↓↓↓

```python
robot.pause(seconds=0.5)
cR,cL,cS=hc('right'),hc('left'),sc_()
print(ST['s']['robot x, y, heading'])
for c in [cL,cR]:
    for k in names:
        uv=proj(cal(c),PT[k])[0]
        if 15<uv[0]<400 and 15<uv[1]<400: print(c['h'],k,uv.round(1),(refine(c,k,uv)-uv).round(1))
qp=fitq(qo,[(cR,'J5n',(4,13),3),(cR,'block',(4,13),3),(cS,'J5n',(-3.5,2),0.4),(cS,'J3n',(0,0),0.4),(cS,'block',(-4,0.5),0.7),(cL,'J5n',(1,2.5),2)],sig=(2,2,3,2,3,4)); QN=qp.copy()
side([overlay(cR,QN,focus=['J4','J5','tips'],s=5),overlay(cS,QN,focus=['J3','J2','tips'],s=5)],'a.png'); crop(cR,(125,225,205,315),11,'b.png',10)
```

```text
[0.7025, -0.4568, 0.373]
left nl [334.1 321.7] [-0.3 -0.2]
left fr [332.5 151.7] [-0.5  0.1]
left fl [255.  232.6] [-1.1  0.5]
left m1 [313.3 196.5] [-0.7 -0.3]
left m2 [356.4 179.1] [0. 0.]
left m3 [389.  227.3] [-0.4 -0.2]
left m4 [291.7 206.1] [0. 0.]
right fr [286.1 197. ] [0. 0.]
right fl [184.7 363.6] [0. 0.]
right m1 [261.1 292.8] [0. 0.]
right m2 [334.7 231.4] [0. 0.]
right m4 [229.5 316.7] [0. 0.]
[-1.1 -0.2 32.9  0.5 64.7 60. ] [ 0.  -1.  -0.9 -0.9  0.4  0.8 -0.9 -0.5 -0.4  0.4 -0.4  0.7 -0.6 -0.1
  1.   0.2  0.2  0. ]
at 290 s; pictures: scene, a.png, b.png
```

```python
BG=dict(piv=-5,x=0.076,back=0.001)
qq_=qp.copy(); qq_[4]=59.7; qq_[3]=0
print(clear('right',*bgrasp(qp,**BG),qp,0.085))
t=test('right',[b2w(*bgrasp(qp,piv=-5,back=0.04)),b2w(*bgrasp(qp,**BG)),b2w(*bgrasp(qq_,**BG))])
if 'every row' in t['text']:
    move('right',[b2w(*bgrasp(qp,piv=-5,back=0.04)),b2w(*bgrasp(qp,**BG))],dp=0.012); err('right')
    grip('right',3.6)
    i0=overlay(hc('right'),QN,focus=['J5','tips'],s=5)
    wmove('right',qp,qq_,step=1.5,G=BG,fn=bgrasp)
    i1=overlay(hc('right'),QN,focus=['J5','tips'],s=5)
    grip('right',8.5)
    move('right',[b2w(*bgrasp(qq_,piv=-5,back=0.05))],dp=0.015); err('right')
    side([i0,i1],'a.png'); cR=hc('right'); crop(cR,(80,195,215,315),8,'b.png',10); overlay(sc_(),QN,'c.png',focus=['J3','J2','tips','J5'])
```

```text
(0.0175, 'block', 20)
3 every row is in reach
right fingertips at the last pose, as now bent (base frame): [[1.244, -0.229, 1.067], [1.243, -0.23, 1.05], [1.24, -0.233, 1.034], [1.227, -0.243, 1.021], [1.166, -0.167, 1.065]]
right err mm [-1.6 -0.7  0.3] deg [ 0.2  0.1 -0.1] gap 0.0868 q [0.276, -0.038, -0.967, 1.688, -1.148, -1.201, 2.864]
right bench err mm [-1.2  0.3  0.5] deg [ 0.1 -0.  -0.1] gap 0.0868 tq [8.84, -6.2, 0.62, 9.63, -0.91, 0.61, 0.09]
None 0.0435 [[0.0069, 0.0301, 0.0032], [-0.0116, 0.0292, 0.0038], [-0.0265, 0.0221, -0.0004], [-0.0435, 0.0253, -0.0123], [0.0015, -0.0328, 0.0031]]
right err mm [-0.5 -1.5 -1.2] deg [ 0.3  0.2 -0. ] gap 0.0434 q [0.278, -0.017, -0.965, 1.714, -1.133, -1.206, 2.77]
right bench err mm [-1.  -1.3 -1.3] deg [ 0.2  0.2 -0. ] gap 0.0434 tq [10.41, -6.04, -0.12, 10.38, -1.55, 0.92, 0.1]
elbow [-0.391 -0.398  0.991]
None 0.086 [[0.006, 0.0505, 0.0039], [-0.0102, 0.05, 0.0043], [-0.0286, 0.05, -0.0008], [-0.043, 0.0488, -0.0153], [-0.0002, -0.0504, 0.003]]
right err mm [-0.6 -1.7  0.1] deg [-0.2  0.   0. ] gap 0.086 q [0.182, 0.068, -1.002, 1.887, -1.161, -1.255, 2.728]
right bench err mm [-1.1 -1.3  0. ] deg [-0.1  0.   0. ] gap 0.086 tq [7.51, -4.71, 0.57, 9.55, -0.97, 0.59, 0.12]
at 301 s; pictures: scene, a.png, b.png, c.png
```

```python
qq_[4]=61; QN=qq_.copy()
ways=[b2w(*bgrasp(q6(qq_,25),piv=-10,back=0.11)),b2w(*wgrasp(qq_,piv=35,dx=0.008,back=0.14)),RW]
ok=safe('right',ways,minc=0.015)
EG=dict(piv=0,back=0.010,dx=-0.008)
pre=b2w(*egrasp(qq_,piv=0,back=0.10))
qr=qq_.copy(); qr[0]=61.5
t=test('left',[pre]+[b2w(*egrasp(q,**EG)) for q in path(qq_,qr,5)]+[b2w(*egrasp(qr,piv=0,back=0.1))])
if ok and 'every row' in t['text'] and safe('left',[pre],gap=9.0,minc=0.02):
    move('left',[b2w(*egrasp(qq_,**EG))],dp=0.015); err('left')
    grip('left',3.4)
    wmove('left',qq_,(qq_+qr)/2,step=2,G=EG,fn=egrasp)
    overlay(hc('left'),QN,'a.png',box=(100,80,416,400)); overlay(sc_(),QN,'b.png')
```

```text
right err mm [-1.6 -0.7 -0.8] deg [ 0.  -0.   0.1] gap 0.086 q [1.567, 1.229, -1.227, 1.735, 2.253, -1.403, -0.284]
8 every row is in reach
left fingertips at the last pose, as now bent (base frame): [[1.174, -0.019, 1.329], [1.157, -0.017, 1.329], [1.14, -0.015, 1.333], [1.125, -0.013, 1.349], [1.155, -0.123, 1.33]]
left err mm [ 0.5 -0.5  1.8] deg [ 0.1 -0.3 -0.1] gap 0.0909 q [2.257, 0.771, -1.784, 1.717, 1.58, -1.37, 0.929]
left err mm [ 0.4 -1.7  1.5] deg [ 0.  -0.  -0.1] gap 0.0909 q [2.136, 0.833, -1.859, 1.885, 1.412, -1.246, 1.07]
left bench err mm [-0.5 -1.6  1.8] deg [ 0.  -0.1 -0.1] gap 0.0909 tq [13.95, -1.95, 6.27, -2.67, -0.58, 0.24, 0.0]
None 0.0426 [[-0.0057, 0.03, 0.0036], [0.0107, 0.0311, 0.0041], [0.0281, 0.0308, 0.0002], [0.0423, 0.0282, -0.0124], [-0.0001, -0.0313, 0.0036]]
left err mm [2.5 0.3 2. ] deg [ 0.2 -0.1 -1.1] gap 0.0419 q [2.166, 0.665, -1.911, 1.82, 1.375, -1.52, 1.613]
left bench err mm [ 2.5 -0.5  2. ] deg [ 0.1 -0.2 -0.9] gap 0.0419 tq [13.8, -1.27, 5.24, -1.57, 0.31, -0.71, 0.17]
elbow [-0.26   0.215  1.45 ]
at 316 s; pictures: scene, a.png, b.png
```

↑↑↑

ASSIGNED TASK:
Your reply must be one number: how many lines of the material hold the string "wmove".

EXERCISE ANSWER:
2